In the realm of nuclear astrophysics, a team of researchers led by Dr. Artemis Tsantiri from Michigan State University’s National Superconducting Cyclotron Laboratory, along with collaborators from various institutions, has made significant strides in understanding the synthesis and destruction of the lightest proton-rich (p) nucleus, Selenium-74 (74Se). Their work, published in the journal Physical Review Letters, provides crucial insights into the processes occurring in explosive stellar environments, with potential implications for our understanding of energy production in stars and the synthesis of elements.
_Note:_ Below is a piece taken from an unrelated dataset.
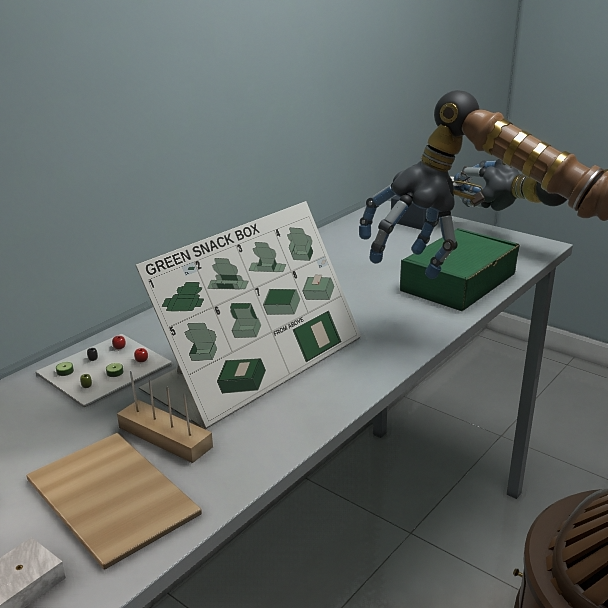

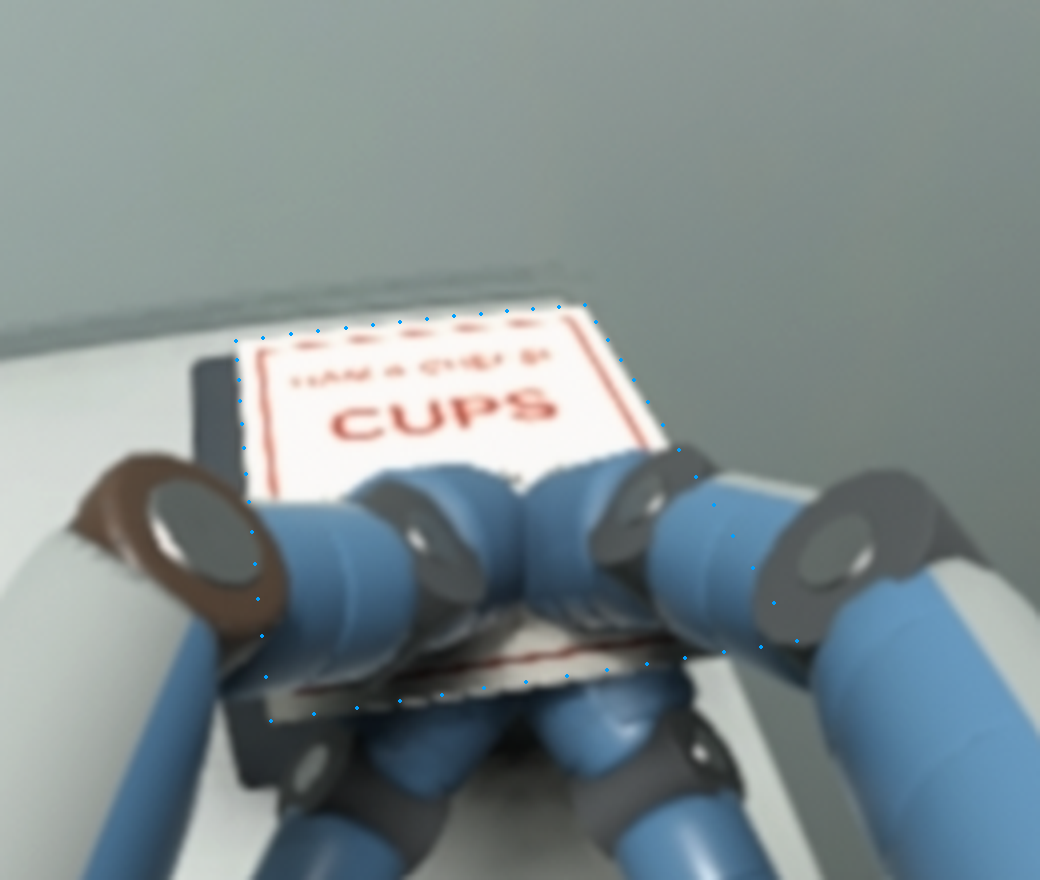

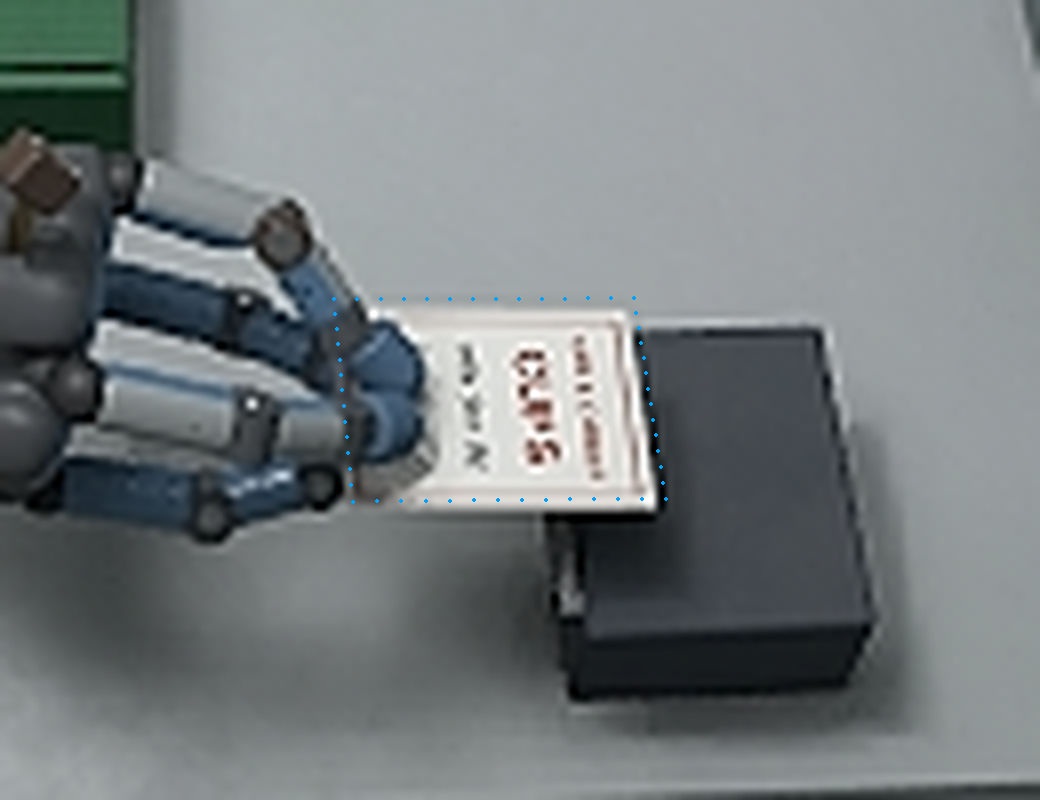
The researchers focused on measuring the cross section of the reaction involving Arsenic-73 (73As) and a proton, resulting in the creation of Selenium-74 (74Se). This reaction is one of the primary mechanisms for the destruction of 74Se in stellar explosions. By using a radioactive beam of 73As at specific energies, the team was able to extract valuable data on the reaction’s cross section and the statistical properties of the 74Se compound nucleus. These measurements help constrain the reaction rates within the energy range relevant to the gamma (γ) process, a series of photodisintegration reactions that occur in explosive stellar environments and contribute to the synthesis of proton-rich isotopes.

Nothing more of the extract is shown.